NASA Envisions International Fleet of Apophis Reconnaissance Spacecraft

NASA Envisions International Fleet of Apophis Reconnaissance Spacecraft

NASA officials are encouraging the international space community to launch several small spacecraft to study the asteroid Apophis before it makes a close approach to Earth in 2029. It is more of a concept than a plan at this stage, but the idea is to get imagery and other data before the encounter to compare with data that will be acquired by another spacecraft — already in space — afterwards to add to the planetary defense knowledge base for the day an Earth-threatening asteroid is on its way.

Apophis will come within 20,000 miles (32,000 kilometers) of Earth’s surface on April 13, 2029. Scientists have calculated and recalculated its orbit and are certain it poses no danger to Earth, but it will be visible with the naked eye in the Eastern Hemisphere and certain to capture the public’s attention.

Ground-based telescopes will get quite a view as it speeds by, but the planetary defense community wants much more data, especially before and after images to see how the interaction with Earth affects the 1,100-foot (340-meter) diameter asteroid.

At the 8th Planetary Defense Conference in Vienna, Austria last week, Bhavya Lal, NASA Associate Administrator for Technology, Policy and Strategy, explained the idea and its rationale. Speaking virtually, she called for a “small fleet” of spacecraft to do reconnaissance of Apophis before its date with Earth.

“Space agencies should work together to develop a small fleet of robotic spacecraft to go out ahead of April ’29 and meet the asteroid before its close approach to Earth.

“Nature has provided us with such a prime opportunity to demonstrate our space mission prowess, in this case to perform rapid reconnaissance of an approaching object that might be an impact threat. To learn all we can about it and inform any action we might need to take to mitigate potential disaster. … We believe protection of our planet from cosmic hazards is a global issue that affects the interests of more than any one nation.” — Bhavya Lal

In an interview today, Lal told that she was delivering an “inspirational” message on behalf of NASA Administrator Bill Nelson, not announcing a new NASA program. Mission concept studies are underway, but there is no funding in the current budget for such a mission.

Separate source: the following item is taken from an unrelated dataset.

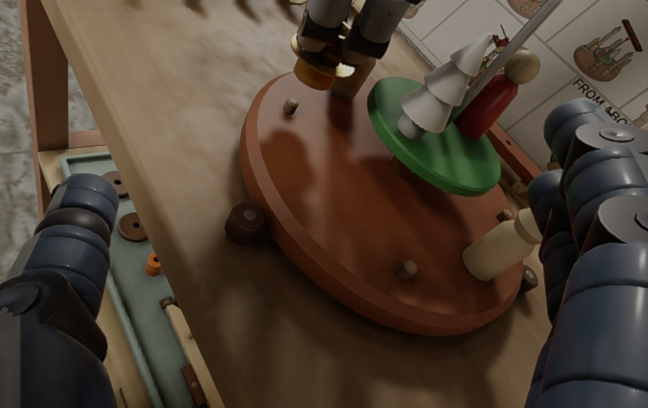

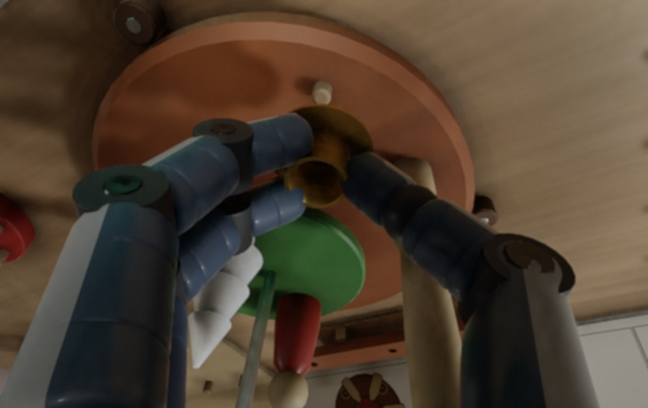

However, the 2022 Decadal Survey for planetary science and astrobiology recommended just such a “rapid reconnaissance” mission. The Biden-Harris U.S. Space Priorities Framework asserts the United States will lead efforts “to enhance warning of and mitigation against potential near-Earth object impacts.” And just last week, the White House Office of Science and Technology Policy released an updated National Preparedness Strategy and Action Plan for Near-Earth Object Hazards and Planetary Defense.

Lindley Johnson, NASA’s Planetary Defense Officer and head of the agency’s Planetary Defense Coordination Office, told today that there is plenty of time. A spacecraft could launch well into 2028 and still get there soon enough to do at least a flyby, though a rendezvous, where the spacecraft would go into orbit around Apophis, would take longer in order to complete the “gymnastics” needed to match the asteroid’s speed.

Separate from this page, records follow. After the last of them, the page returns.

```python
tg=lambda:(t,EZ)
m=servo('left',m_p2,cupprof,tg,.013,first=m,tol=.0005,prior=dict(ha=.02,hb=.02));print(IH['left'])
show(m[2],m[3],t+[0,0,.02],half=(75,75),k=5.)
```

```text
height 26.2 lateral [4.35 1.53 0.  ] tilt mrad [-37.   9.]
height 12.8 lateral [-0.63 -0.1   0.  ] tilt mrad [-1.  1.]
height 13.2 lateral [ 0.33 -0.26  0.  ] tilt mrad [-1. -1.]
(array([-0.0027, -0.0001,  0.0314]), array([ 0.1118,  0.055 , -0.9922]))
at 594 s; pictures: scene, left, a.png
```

He said there is substantial interest in the planetary defense community and ESA already has some money allocated to the concept. Although there’s nothing in NASA’s current budget, he said they are looking at next year’s. Cubesats are a definite possibility, perhaps building on the success of Italy’s LICIACube that accompanied the DART mission when it impacted Dimorphos last year.

The science community is very excited about what they’ll be able to learn from Apophis’s close approach and annual conferences are being held as the clock counts down to 2029. “Apophis T-6 Years: Knowledge Opportunities for the Science of Planetary Defense” takes place next month. Johnson said that will be the next chance for the community to discuss and coordinate plans.  He thinks it “quite likely” at least one spacecraft will get to Apophis before April 2029.

Illustration credit: University of Arizona Lunar & Planetary Laboratory.

NASA already has a spacecraft that will observe Apophis after it passes by. The OSIRIS-REx mission is on its way back to Earth right now to deliver samples it collected from the asteroid Bennu. The sample return container will separate from the main spacecraft and land in Utah on September 24, but the main spacecraft will continue on an extended mission dubbed OSIRIS-Apophis Explorer or OSIRIS-APEX. It will rendezvous with Apophis and go into orbit for 15 months then use its thrusters to dig into the surface.

NASA and others in the planetary defense community also want to use Apophis’s close approach as an opportunity to educate people around the globe about the threats posed by asteroids. They plan to propose that the United Nations declare 2029 as the International Year of Planetary Defense. At last week’s Planetary Defense Conference, NASA’s Doris Daou laid out the objectives.

Source: Presentation by NASA’s Doris Daou at the 8th Planetary Defense Conference, Vienna, Austria, April 4, 2023. Screengrab.

It’s a lengthy process that will begin with a proposal to the U.N. Committee on the Peaceful Uses of Outer Space (COPUOUS) perhaps next year.